I would time travel, does that still fit? Back to the era in which I write and specifically to some points in European history. Especially those in France. And to Biblical times, of course. ;)


What is your favorite word?

Forgiven.


What word annoys you more than any other?

Can't.

Super power you'd love to borrow for awhile?

Ability to read minds - as long as no one else could have that super power around me. ;)


Favorite chore
?
Vacuuming. It's a sickness, I know. But I love things neat.

Grammatical pet peeve…sound off.

People who don't like semi-colons. Semi-colons are wonderful; they serve a real purpose in our language and shouldn't be ostracized from fiction. ;)

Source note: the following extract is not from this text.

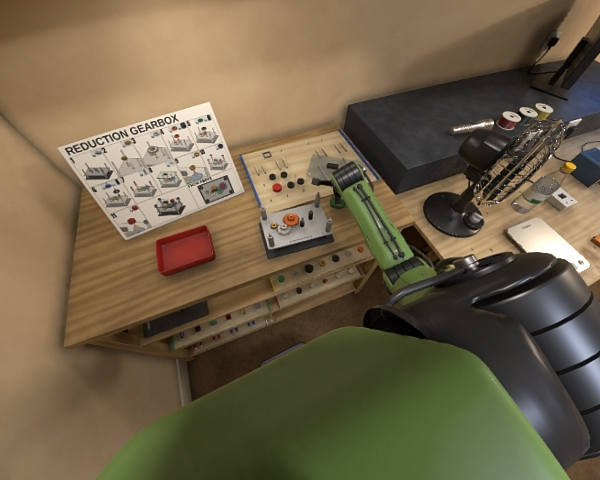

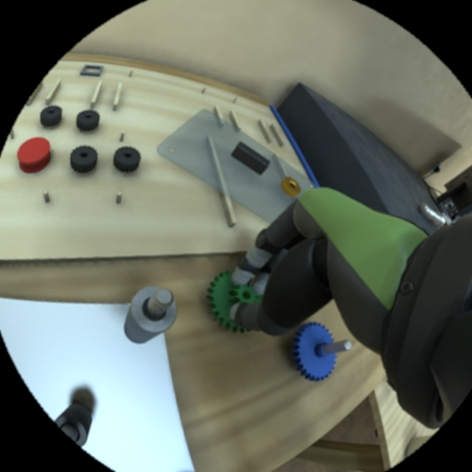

Which compliment related to your writing has meant the most and why?

This one:
Your book (Rekindled) helped me to begin loving my husband again. Maybe to start loving him to begin with. I'm trying to get rid of the high expectations I've held for the past fifteen years because they’ve only led me to disappointment. We're seeking counseling and are trying to rebuild our marriage. Your writings gave me the courage to take that step, and helped me to know that God could make that happen. Thank you. If I never write another word or get another reader note about my books, I'll die a happy woman. ;)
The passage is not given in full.